Éditions

code EAN :
9782351220788


Parution : 09/06/2011
format 13x20
240 pages
18 euros

Traversée de la conscience

Eric Coulon

C’est une journée qui pourrait-être ordinaire. Et pourtant, dans ce petit appartement, à partir d’interrogations sur une mystérieuse femme aimée, des évènements étranges vont faire irruption et, se succédant, esquisser les contours des vérités profondes qui se cachent derrière la façade banale de notre quotidien.
Les mystères de forces inconnues qui nous entourent et nous habitent s’offrent à la réflexion du narrateur. Des évocations saisissantes le traversent, lui laissant entrevoir l’accès à un savoir universel qu’il découvre à sa portée. Une aventure intérieure hors du commun s'amorce...
«Insondable réseau, irrésistible tourbillon de destins, de fluctuations et d’influences. Empire des innombrables, invisibles et subtiles présences. Ici et là, à l’instant, partout: pressions, vibrations, respirations, énergies, intensités, flux et reflux d’informations et de matières.»
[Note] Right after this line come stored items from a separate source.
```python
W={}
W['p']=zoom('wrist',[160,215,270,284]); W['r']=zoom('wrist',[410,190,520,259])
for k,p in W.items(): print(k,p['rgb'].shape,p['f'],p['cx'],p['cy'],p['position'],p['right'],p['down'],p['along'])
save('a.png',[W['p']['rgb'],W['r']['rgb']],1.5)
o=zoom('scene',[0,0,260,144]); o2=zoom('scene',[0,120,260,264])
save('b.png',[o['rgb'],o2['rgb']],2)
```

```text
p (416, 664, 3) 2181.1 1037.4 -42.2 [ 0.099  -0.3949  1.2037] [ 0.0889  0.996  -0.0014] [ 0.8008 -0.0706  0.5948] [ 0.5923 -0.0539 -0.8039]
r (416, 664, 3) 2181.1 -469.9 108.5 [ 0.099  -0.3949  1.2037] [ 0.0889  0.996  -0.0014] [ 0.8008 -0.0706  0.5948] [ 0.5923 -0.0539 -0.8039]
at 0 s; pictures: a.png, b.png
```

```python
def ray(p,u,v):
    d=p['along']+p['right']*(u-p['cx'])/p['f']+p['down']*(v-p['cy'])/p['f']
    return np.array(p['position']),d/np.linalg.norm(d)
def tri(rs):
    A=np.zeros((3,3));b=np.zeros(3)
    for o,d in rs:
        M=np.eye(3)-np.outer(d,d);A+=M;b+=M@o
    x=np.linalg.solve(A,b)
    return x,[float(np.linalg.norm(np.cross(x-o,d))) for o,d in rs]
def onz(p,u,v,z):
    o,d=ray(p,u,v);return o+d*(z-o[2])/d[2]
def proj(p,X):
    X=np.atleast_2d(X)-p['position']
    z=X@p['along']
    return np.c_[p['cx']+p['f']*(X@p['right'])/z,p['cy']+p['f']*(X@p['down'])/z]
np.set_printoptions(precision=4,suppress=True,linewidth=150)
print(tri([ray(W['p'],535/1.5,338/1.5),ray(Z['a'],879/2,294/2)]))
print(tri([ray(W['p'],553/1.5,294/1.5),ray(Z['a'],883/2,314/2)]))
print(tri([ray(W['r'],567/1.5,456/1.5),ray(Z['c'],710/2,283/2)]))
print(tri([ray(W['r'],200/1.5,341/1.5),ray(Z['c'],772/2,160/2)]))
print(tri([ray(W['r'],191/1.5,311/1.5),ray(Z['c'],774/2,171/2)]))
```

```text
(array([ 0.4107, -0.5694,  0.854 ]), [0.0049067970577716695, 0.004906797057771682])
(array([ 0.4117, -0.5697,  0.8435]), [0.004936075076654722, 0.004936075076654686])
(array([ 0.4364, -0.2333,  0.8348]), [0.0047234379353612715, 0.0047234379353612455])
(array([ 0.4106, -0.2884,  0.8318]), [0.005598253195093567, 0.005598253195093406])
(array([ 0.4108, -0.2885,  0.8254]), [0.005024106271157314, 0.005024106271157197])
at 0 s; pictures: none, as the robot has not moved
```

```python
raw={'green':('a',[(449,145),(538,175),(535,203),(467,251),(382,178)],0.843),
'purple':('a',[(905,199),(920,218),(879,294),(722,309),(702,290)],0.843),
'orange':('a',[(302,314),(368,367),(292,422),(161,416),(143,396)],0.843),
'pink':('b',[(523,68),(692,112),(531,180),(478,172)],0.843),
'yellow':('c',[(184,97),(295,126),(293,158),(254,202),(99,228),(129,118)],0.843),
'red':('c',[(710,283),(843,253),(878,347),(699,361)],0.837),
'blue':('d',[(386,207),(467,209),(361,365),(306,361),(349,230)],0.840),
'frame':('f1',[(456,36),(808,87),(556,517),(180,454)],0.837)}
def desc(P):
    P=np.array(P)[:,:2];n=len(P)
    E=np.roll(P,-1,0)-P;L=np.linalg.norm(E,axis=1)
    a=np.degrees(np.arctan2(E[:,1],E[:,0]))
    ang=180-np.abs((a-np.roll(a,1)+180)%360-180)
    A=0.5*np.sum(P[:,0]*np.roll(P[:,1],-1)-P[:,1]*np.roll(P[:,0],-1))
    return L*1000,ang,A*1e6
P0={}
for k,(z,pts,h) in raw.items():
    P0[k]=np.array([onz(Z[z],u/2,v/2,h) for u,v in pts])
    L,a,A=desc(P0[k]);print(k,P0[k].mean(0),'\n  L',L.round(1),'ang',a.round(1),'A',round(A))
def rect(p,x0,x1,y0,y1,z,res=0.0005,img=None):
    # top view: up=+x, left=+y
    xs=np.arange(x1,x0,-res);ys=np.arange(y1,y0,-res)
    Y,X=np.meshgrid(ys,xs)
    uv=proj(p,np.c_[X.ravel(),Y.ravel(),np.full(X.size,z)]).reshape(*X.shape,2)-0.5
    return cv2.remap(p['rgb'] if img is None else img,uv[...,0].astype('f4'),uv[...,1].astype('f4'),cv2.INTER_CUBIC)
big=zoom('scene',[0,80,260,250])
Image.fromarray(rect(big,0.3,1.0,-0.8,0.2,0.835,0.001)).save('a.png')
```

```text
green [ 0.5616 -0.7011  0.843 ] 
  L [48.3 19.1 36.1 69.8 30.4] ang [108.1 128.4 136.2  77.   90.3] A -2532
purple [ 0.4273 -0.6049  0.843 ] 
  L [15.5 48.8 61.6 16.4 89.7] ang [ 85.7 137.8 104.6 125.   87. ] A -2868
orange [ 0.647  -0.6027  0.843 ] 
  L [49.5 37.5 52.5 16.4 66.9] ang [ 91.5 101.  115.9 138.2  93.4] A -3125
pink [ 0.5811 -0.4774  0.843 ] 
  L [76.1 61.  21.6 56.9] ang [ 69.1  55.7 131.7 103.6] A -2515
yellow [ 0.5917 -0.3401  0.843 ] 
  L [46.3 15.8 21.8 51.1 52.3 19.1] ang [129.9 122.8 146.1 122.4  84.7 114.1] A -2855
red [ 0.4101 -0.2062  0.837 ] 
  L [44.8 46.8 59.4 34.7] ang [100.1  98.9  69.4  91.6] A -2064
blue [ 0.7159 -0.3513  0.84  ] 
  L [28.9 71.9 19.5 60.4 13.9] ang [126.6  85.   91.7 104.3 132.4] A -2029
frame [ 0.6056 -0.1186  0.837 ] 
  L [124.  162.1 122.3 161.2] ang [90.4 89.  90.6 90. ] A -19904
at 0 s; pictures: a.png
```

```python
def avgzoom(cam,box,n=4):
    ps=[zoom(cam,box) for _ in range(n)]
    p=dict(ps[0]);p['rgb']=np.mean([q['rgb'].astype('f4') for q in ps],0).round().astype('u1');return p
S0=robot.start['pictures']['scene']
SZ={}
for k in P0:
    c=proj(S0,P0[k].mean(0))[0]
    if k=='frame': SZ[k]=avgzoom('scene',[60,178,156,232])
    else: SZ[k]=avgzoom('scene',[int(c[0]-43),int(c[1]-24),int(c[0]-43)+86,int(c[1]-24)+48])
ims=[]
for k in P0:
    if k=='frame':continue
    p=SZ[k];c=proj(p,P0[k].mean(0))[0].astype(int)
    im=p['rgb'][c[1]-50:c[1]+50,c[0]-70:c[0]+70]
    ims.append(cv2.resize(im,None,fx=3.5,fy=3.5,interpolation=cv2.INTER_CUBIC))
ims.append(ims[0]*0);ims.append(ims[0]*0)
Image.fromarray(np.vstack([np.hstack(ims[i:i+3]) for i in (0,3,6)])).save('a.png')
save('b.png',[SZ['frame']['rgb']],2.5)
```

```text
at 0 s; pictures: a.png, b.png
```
Éric Coulon est philosophe et directeur de l'Agence E.R.G.C. / Culture & Transmission. Cofondateur de la revue Trans-Humance, il est l'auteur de l’essai Le Dévoiement du christianisme, aux éditions Sulliver, d’un ouvrage sur la pensée de Raymond Abellio, et le fondateur-organisateur des Rencontres de Seix (autour de l’œuvre et de la pensée d’Abellio).

Extrait :

Rien à espérer d’une telle journée, tout pourtant à attendre d’elle. Faire en sorte d’être disponible à l’advenir. Une journée apparemment sans horizon déterminé, sans but apparent ni explicite. Une journée où je vais perdre du temps afin de me retrouver dans la durée et dans son suspens.
J’ai conscience que «ma» journée est à peine entamée, ce qui me réjouit. Je reste assis au bord du lit, le regard fixé sur un papillon de nuit couleur cendre venu il y a deux soirs se poser sur le mur qui me fait face, au-dessus de mon bureau, et qui depuis n’a plus bougé. Je le regarde avec insistance et en viens à me dire que je ne l’envie pas, lui qui est tout entier confondu avec cette silencieuse et équanime immobilité ancrée dans le non-temps, lui qui se trouve tout entier fondu dans la profondeur larvaire d’avant le temps. Je sais que demain matin il ne sera plus là, qu’il aura disparu, non seulement du mur mais du monde visible. L’âme légère du papillon. Je le regarde sans le contempler, toujours cependant avec une certaine curiosité, quand, tout à coup, le mur qui le porte disparaît littéralement derrière une nuée dense et opaque d’indéchiffrables présences entremêlées, réalités indistinctes mais qui pourtant, chacune dans leur unité et leur unicité, demeurent parfaitement déterminées. Il m’est impossible de les définir bien que leur nature commune me soit immédiatement et mystérieusement révélée. Infernale apparition surgie de nulle part.
Cette irruption brusque dans mon champ de vision de ce que je sais maintenant être, par une soudaine et irrationnelle infusion de savoir, l’infinité condensée des possibles, se répand autour de moi, telle l’invasion irrésistible d’une horde compacte et frémissante, fascinante et repoussante, sauvage et indisciplinée d’occultes entités. Je suis assailli par cette trouble et troublante substance inorganique dont la densité ne cesse de croître. Elle m’enveloppe à présent tout entier puis pénètre et se répand lentement en moi, finissant par créer un nuage opaque dans mon esprit. Une angoisse diffuse que je ne peux maîtriser me saisit. Je n’ai aucune prise sur elle. Je ne peux plus me raccrocher à rien. Je suis à la merci de cette immense vague de chaos qui submerge chaque parcelle de mon être.